Sure there are many “ifs” in my line of thinking. So I can’t just jump to a slogan of “repealing ACA will kill me!” No, I don’t know this for sure. I just know the probability of repeal being a factor in my death is higher than that of Kennedy’s probability, or anyone else making that stupid “we’re all gonna die sometime” argument. See what I mean? Understand why I get angry about it?
Kennedy made this comment earlier this year, in the summer. I just shut it away because I was SO angry, and because, as my fellow resisters know, there are just too many things happening all the time now. I literally cannot pay attention to every little thing. But the memory of it came roaring back listening to Mike Pesca’s podcast “The Gist” last week. He was interviewing one of my favorite health policy reporters, Sarah Kliff, and they were discussing if slogans or arguments that cutting CSRs, Medicaid, and Medicare would really cause actual deaths. Kliff, being smart and journalist-like, cited studies proving yes indeed, a line, however long, can be drawn from lack of health insurance to death outcomes. Like my own example, there a number of “ifs” in that line. But, like I said, I had some improbable things happen to me, and it ended in cancer, and it sucked. I realize Pesca was just pointing out that hyperbole-style slogans are not exactly accurate, there is a great deal of explaining that has to go with it. He isn’t wrong; I’ve always had problems with breast cancer awareness slogans. Easy, tweetable things like “a mammogram saved my life” or “early detection saves lives” are debatable. Don’t get me started on the “feel your boobies” shit. But I see how they work. Easy, short messages succeed–along with cute merch, of course. So I engage in hyperbole–in spite of hating it–my own self now. Yeah, stopping CRSs, repeal without replace, that stuff will kill me (quite likely, see I have to include a disclaimer at least here, just can’t go full hyperbole).
So is it any wonder, now that I embrace overwrought slogans and bitchy quips, that when someone uses the pithy “we all gotta die sometime”, that I snap back with “yes we do, but you first!”? And, no, I don’t feel bad about it all.
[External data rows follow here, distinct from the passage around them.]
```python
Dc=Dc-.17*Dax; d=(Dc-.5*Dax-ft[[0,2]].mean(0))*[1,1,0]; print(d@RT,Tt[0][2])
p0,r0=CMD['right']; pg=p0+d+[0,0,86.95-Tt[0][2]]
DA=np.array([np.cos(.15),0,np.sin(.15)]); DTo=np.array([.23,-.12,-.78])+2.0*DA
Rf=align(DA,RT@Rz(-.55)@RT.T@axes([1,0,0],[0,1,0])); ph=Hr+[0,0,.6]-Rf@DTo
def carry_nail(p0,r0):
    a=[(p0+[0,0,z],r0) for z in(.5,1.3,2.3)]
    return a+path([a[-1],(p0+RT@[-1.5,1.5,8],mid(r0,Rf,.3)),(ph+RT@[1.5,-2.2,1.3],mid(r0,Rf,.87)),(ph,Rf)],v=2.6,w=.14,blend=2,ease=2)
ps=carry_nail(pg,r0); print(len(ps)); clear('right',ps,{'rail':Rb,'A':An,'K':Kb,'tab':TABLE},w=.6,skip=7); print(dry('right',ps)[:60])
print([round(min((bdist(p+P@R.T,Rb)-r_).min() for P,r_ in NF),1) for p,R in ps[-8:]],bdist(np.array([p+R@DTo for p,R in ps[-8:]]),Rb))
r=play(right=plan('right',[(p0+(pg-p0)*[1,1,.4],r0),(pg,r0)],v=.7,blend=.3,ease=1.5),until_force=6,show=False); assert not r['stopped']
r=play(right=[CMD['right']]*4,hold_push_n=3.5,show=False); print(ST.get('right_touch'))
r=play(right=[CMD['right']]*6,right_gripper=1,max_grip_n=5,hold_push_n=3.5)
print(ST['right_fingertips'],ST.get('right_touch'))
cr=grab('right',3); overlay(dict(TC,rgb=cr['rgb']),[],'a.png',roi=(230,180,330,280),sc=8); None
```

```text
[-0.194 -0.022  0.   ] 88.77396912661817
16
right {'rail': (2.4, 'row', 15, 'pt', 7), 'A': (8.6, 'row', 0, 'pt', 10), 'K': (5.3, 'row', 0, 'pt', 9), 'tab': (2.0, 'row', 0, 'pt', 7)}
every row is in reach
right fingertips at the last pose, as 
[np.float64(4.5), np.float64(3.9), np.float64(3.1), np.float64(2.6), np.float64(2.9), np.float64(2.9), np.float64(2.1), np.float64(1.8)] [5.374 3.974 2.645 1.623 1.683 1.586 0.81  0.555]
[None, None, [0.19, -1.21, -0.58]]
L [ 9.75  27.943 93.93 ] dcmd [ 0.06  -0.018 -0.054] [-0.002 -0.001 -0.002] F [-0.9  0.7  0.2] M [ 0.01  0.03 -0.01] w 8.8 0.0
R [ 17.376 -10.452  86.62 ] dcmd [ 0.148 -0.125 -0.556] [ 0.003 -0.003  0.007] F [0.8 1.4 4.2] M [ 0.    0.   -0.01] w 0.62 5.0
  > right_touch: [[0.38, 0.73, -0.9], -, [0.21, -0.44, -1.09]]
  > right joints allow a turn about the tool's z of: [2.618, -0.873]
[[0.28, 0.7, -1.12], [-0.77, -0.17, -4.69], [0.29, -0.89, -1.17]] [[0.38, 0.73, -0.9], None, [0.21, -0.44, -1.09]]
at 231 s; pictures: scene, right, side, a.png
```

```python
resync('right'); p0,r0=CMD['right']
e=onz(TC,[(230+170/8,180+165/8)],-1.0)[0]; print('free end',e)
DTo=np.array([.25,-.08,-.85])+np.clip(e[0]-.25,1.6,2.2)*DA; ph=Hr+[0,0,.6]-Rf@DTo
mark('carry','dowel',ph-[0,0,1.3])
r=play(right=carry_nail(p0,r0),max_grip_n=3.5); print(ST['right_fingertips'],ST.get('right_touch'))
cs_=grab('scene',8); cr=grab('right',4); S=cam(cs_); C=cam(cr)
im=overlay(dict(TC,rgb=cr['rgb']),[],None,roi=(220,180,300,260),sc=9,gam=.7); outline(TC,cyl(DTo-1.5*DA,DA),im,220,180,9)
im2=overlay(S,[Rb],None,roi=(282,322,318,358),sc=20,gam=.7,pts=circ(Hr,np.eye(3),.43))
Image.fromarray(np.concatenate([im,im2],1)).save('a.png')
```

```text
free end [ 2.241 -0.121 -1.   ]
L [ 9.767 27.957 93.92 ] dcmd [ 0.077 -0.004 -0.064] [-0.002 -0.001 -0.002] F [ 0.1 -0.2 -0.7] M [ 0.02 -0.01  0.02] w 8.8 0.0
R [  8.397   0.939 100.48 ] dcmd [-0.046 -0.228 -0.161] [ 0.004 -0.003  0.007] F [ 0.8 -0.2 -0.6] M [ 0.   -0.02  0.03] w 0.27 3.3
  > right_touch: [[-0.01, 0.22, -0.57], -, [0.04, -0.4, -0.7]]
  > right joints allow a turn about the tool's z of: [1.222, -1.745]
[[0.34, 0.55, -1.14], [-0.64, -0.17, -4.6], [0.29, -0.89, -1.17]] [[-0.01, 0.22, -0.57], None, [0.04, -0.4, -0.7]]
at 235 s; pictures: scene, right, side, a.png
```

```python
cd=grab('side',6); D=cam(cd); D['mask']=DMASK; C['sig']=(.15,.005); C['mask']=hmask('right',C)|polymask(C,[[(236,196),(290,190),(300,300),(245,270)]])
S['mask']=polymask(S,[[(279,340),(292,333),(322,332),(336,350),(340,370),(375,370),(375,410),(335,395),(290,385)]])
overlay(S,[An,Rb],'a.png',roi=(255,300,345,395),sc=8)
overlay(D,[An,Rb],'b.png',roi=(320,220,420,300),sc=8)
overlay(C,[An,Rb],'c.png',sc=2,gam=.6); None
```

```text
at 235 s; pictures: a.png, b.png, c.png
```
Two years ago, I did feel bad. I know it isn’t a nice sentiment. But the crass times we live in, with the lack of civility, have cured me of caring much if I sound downright mean. I remember crying on November 9, 2016. I was sobbing on the phone, explaining to my mother that I felt that this country was telling me it did not care if I died, because so many people voted in a Congress committed to repeal. She thought I was making a leap. But given the amount of “we all die sometime” sentiment I see expressed around the repeal debates, no I was not making a leap.
The healthy privileged in this country can glibly state the obvious, factual point that we all die at some point. But because of their health privilege, their employer-paid insurance plan, their likelihood of dying sooner rather than later is less than mine, less than that of my friends.
If it is so easy for these people to say “we all die sometime”, disregarding how it sounds to those who’ve gone into medical debt for every life-extending treatment they can, disregarding how it sounds to those of us about to lose health insurance, then I have no problem answering, “yes, but you first.”
I want to live. Don’t underestimate how much my will to live will make me fight you and your stupid, flip arguments.